Handlungsübergreifend sind sie dann, wenn sie das
Verständnis des Leser bzw. Publikums bzw. ihren Grad der
Informiertheit im Hinblick auf die weitere Entwicklung
der Ereignisse betreffen. (vgl.
Asmuth
62004, S. 114)
Meistens handelt es sich dabei um
Wissensunterschiede, die dem Rezipienten einen
Informationsvorsprung gegenüber den Figuren verschaffen.
Von dieser
(besseren) epistemologischen Position aus versteht ein Zuschauer
mit den aus unterschiedlicher Informiertheit entstehenden,
verschiedenen Wahrnehmungen und Sichtweisen von Figuren
umzugehen. Dadurch kann er sie gegeneinander abwägen, beurteilen und
nach eigenem Gutdünken zu bewerten.
Handlungsübergreifend in
diesem Sinne sind Vorausdeutungen und die so genannte ▪
dramatische Ironie. (vgl.
ebd., S. 114f.)
Arten von Vorausdeutungen
Wissensunterschiede zwischen den Figuren und dem
Rezipienten ergeben sich oft aus Vorausdeutungen, die in den
Repliken der Figuren auftauchen, deren Bedeutung oft den Figuren
selbst dabei nicht einmal bewusst sein muss.
Bei diesen Vorausdeutungen lassen sich vier
verschiedene Arten unterscheiden: die
erzählerische, die
handlungslogische, die
mantische und die darstellerische
Vorausdeutung. Sie unterscheiden sich dadurch, dass ihr
Vorausdeutungswissen sich auf eine jeweils andere
Geltungsgrundlage bezieht. (vgl. Asmuth
62004, S. 121)
Bei der handlungslogischen Vorausdeutung ist dies das Wissen
des Erzählers über das in der Zukunft liegende Geschehen, bei
der handlungslogischen Vorausdeutung lässt sich das weitere
Geschehen durch "vernünftiges Weiterdenken" (ebd.)

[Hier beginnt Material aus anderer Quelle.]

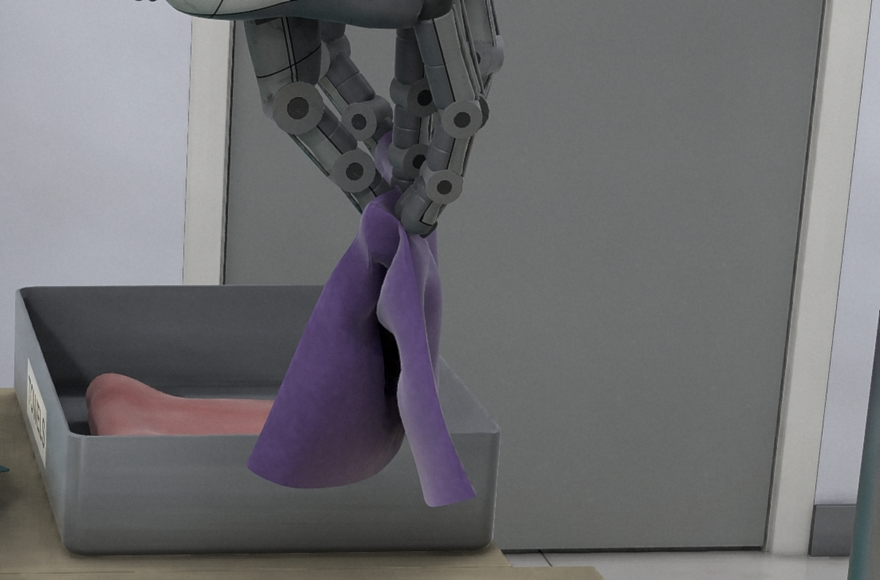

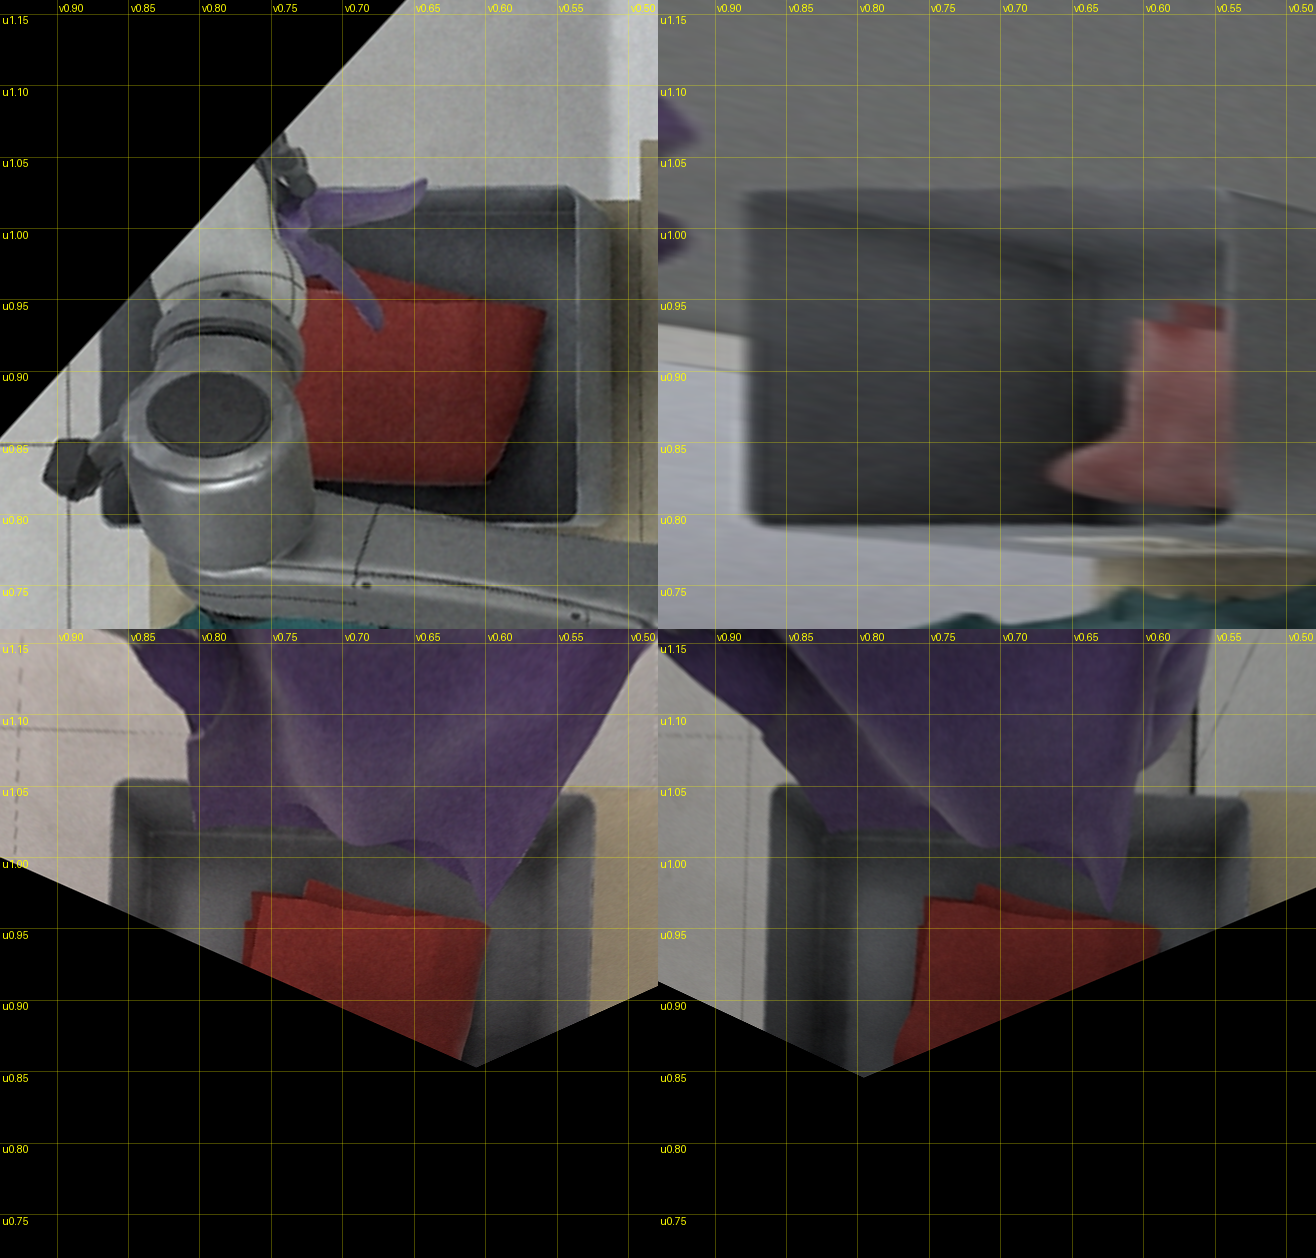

ergründen, bei der mantischen Vorausdeutung steht der Glaube an
sprachlich angekündigte Prophezeiungen (Ankündigungen) oder
unausgesprochenen zukunftsträchtige Zeichen (Andeutungen) Pate
und bei der darstellerischen Vorausdeutung schließlich, die
stets unausgesprochen bleibt und "deshalb nicht von jedermann in
gleicher Weise verstanden wird" (ebd.
S.122), sind es zu Erwartungshaltungen des Publikums gewordene
ästhetische Konventionen, die üblicherweise als zukunftsweisende
Zeichen im Prozess der Rezeption gedeutet werden können. (vgl.
ebd.
S.121)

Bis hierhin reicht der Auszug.